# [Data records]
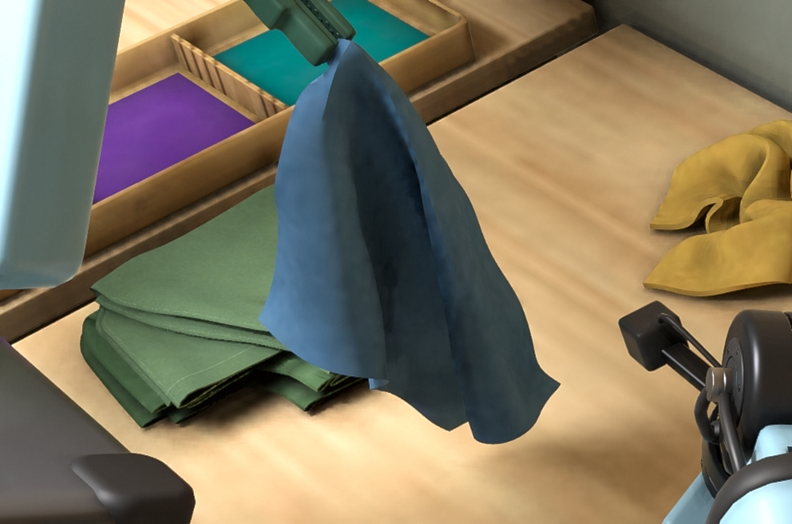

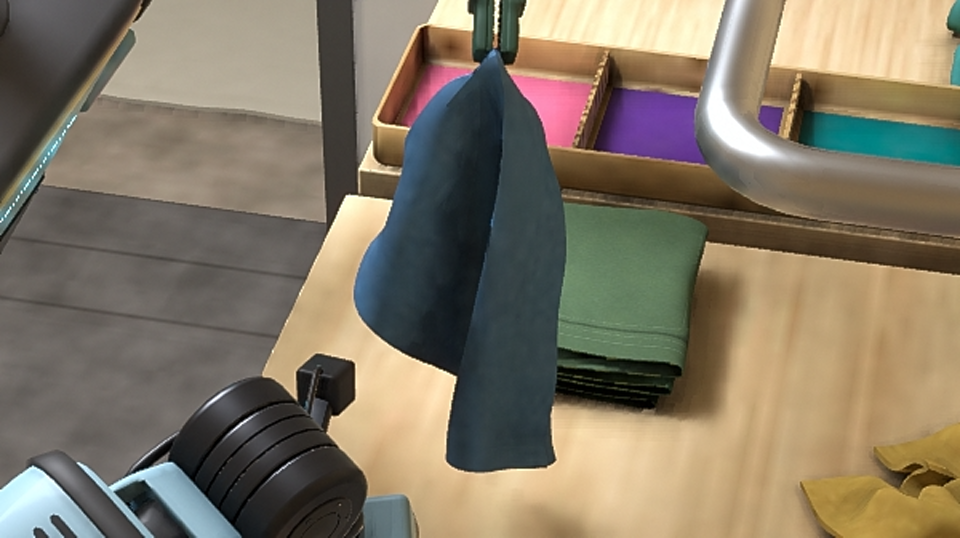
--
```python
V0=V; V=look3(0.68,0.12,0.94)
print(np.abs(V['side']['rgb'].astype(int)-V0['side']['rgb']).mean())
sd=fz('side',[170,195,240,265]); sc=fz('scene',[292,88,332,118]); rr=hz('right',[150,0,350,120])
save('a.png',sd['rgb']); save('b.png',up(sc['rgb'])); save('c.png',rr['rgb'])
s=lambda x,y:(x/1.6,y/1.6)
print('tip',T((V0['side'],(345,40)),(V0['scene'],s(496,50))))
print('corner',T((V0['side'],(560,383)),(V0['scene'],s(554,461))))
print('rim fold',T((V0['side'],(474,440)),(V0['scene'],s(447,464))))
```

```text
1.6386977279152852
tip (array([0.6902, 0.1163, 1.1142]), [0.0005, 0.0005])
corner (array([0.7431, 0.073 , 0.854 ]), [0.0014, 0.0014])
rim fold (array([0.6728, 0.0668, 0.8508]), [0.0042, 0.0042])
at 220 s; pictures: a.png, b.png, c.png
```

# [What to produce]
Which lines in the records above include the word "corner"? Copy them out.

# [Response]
print('corner',T((V0['side'],(560,383)),(V0['scene'],s(554,461))))
corner (array([0.7431, 0.073 , 0.854 ]), [0.0014, 0.0014])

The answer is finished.